El Niño dans le Pacifique s'intensifie avec 90 % de probabilité d'atteindre un statut très fort
Les météorologues avertissent que le réchauffement de la surface de la mer dans le Pacifique pourrait produire l'El Niño le plus fort jamais enregistré, entraînant des restrictions de navigation au canal de Panama et des risques de perturbations des cultures à l'échelle mondiale.
Réchauffement du Pacifique et prévisions des agences
Le Deutscher Wetterdienst et l'Administration nationale océanique et atmosphérique des États-Unis ont averti d'un réchauffement rapide dans l'océan Pacifique équatorial. Selon les évaluations des deux agences, le phénomène climatique El Niño en développement pourrait devenir le plus fort jamais enregistré depuis le début des mesures modernes. Les températures de surface de la mer dans le Pacifique central et oriental, la région principale responsable de la formation du phénomène, ont augmenté de manière significative au-dessus de la moyenne en juillet.
Le service météorologique allemand a souligné l'ampleur du réchauffement observé dans son évaluation.
L'un des événements El Niño les plus forts depuis le début des relevés se prépare dans le Pacifique. Le développement est déjà clairement visible.
Selon les données de l'Administration nationale océanique et atmosphérique, la probabilité que le phénomène actuel se transforme en un événement très fort au cours des prochains mois dépasse 90 %.
Météo mondiale et impacts régionaux
L'intensification du système météorologique du Pacifique menace de graves perturbations climatiques sur plusieurs continents. Des parties des Amériques, de l'Australie, de l'Asie et de l'Afrique sont confrontées à des risques accrus de conditions extrêmes, selon l'agence météorologique allemande. Alors que certaines zones typiquement arides peuvent connaître de fortes pluies et des inondations localisées, d'autres régions sont susceptibles de subir de graves sécheresses et des périodes de sécheresse prolongées. Des pays comme le Myanmar figurent parmi les territoires confrontés à une vulnérabilité accrue face à ces extrêmes météorologiques changeants.
En Europe, les effets directs d'un El Niño fort restent nettement moins prononcés en raison de la distance du continent par rapport au Pacifique tropical.
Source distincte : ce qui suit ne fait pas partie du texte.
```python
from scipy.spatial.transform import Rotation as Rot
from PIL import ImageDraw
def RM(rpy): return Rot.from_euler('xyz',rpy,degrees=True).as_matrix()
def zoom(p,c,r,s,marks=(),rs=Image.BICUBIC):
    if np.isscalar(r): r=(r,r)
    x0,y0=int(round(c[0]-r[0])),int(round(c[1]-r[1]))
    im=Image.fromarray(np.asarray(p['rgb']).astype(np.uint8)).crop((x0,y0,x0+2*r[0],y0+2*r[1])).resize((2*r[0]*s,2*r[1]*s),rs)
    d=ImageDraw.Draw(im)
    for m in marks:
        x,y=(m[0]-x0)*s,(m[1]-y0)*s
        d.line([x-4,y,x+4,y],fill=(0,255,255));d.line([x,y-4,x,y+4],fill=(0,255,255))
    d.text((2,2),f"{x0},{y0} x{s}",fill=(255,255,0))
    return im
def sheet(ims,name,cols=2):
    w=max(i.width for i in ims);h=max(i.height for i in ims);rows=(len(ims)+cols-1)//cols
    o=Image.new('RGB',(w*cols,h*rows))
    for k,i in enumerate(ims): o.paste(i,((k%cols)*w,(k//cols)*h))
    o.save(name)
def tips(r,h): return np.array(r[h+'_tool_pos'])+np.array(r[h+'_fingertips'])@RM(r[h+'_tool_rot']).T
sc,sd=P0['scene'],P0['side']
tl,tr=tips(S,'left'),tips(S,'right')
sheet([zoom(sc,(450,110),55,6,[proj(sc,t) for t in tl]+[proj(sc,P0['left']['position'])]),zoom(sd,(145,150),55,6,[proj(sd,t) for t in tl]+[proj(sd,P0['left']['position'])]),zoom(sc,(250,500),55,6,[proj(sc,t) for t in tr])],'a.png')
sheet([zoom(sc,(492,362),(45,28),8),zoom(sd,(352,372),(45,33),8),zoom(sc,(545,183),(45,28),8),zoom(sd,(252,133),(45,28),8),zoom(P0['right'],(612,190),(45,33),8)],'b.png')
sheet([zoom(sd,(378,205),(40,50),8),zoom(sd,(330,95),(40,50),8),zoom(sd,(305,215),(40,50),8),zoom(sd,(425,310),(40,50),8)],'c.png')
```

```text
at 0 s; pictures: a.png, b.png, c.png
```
Le service météorologique a indiqué que les effets européens se produisent principalement par le biais de changements dans les schémas de circulation atmosphérique à grande échelle. Étant donné que ces changements dépendent de nombreux facteurs météorologiques en interaction, les prévisionnistes ont noté que les résultats météorologiques spécifiques en Europe ne peuvent pas encore être prédits de manière adéquate.
Restrictions commerciales et pressions sur les matières premières
Les chaînes d'approvisionnement logistiques et agricoles mondiales se préparent déjà aux conséquences du réchauffement. L'Autorité du canal de Panama a annoncé qu'elle réduira progressivement le nombre de passages de navires réservables à partir de septembre. Le canal fonctionne grâce à un système d'écluses qui rejette de l'eau douce dans la mer à chaque transit. Malgré la saison des pluies en cours et les mesures de conservation existantes, les administrateurs du canal ont déterminé que des limites préventives supplémentaires sur le trafic maritime sont nécessaires pour préserver les réserves d'eau.
- Les températures de surface de la mer dans le Pacifique central et oriental enregistrent des niveaux nettement supérieurs à la moyenne.
- Le DWD et la NOAA identifient des conditions indiquant l'un des événements El Niño les plus forts jamais enregistrés.
- L'Autorité du canal de Panama commence des réductions progressives des transits de navires réservables par jour.
- La NOAA prévoit que l'événement atteindra un statut très fort avec une probabilité supérieure à 90 %.
En plus des goulots d'étranglement de transit, la production agricole dans les régions touchées est confrontée à des pertes de rendement potentielles. Armin Bunde, professeur émérite à l'Université de Giessen qui a modélisé les cycles d'El Niño, a souligné les effets économiques secondaires des mauvaises récoltes régionales.
Les mauvaises récoltes dans la région du Pacifique peuvent entraîner une hausse des prix du sucre, du café et du cacao.
Ces perturbations agricoles dans le bassin du Pacifique pourraient entraîner une hausse des prix à la consommation pour les produits alimentaires importés en Allemagne et sur les marchés internationaux plus larges, à mesure que les conditions d'approvisionnement se resserrent.